Causing a plant to bloom is super situational, but it's nice flavour for a character in touch with nature.
Predicting the weather is most useful if your campaign has good handling of survival elements, as knowing it's going to rain or snow means you can be prepared, possibly avoiding exhaustion, making better time and so-on, though sadly many groups don't handle travel well. You could possibly use it to cheat money out of gamblers by betting on what the weather's going to be. 😉
Lighting and snuffing candles/campfires is probably the most consistently useful feature as you can use it to impress, or you can use it to plunge an area into non-magical darkness, or light it up. Druidcraft has a much better range than prestidigitation (30 feet rather than 10 feet) so it's a lot more useful for this, especially in a stealth situation (don't need to be standing right next to the bandit campfire you want to snuff out).
It's a tough sell as a cantrip choice on most casters, especially those with fewer picks, but as a "free" cantrip I'm much more inclined to take it, especially on a character that wants some extra out of combat utility and is probably already good at being loud and kicking doors open.
Former D&D Beyond Customer of six years: With the axing of piecemeal purchasing, lack of meaningful development, and toxic moderation the site isn't worth paying for anymore. I remain a free user only until my groups are done migrating from DDB, and if necessary D&D, after which I'm done. There are better systems owned by better companies out there.
I have unsubscribed from all topics and will not reply to messages. My homebrew is now 100% unsupported.
My only question is when will we see the UA added the D&D beyond? I want to experement with it badly
They won't. DnD Beyond stopped supporting UA. They'll get added if/when they get officially published. Meantime, you can recreate using the homebrew tool.
One thing I'm sorta disappointed with is the rune feats; specifically the runes themselves. I wish they were all their own powersets, rather than just all first level spells, especially since the Rune Knight's runes aren't just first level spells, but full blown features themselves.

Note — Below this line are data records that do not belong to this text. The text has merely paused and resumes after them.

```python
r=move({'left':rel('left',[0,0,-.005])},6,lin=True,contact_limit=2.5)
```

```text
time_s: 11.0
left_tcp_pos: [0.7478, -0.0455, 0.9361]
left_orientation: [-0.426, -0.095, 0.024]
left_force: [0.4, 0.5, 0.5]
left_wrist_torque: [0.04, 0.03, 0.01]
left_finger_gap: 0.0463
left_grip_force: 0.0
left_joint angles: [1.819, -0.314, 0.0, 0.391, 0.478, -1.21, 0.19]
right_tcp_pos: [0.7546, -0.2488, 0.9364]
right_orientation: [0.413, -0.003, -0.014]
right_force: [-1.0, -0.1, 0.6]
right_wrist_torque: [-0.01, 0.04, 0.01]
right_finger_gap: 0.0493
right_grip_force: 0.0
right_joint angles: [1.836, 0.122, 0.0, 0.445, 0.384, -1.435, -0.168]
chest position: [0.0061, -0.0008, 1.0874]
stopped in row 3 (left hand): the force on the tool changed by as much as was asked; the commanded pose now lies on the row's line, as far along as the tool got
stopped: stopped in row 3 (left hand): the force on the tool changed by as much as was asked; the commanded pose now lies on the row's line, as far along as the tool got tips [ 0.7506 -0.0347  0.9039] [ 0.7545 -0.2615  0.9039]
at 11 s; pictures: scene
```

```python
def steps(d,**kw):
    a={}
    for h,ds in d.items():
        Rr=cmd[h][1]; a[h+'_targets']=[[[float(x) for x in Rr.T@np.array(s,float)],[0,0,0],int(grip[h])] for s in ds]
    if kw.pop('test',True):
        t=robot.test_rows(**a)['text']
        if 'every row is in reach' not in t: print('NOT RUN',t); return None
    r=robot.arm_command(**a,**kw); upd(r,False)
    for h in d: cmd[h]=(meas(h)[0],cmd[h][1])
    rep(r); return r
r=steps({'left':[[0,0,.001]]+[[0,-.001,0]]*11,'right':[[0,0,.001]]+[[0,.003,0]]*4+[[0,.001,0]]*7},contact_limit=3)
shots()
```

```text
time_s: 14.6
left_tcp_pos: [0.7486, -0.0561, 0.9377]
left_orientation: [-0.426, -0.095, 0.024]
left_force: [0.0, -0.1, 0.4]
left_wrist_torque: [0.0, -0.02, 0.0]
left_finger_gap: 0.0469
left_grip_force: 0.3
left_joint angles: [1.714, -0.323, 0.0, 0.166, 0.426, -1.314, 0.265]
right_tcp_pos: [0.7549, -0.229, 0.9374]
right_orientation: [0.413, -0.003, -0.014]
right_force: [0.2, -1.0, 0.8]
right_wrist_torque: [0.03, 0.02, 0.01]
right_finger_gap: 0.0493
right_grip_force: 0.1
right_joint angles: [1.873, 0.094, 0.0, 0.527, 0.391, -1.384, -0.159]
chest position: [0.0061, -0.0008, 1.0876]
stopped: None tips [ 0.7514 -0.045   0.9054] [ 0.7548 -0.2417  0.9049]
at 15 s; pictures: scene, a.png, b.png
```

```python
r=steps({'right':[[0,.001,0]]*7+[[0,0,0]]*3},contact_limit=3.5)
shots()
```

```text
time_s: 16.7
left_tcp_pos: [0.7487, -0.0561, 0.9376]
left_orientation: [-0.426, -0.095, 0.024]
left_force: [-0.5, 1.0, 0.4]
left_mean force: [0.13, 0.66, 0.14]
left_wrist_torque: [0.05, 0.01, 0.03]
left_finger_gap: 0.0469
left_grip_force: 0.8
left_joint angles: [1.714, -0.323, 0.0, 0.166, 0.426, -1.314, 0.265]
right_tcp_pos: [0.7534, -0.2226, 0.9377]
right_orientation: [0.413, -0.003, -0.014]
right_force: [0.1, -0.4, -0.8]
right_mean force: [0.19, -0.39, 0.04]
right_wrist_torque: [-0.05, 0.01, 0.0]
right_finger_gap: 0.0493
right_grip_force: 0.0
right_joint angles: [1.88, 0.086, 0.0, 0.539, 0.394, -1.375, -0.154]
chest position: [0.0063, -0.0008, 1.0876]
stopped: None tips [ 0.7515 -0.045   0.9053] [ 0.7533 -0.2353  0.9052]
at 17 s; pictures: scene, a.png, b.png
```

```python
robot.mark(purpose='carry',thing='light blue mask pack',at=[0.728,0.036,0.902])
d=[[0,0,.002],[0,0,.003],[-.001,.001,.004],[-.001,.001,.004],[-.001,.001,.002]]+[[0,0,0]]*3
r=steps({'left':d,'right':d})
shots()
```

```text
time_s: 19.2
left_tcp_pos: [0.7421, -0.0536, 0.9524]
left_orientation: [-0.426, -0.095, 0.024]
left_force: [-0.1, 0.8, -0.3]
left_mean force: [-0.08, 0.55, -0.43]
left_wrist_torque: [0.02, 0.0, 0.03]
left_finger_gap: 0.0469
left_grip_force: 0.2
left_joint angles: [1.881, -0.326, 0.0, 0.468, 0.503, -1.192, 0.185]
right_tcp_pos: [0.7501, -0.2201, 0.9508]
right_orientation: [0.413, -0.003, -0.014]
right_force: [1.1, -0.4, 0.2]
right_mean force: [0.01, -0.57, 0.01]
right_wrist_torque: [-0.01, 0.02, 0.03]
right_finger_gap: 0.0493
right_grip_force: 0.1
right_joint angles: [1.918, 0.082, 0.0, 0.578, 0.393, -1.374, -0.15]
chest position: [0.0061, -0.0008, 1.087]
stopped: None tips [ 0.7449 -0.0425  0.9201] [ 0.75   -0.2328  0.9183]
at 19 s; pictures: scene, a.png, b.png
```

Nah, this is one of those things where Runes are IRL things and there's a primeval association that undercuts the Artificer (I have some, and roll them for amusement). There's no cultivated "art" to them or artisanalness. They're primal and much more associated with shamanic sort of rites, so Barbarians, and honestly I think they should've done a sorcerer instead of a wizard but again you need a deep lore diver which Artificer just ain't. Artificer is D&D's "steampunk" class ... runes are more primordially.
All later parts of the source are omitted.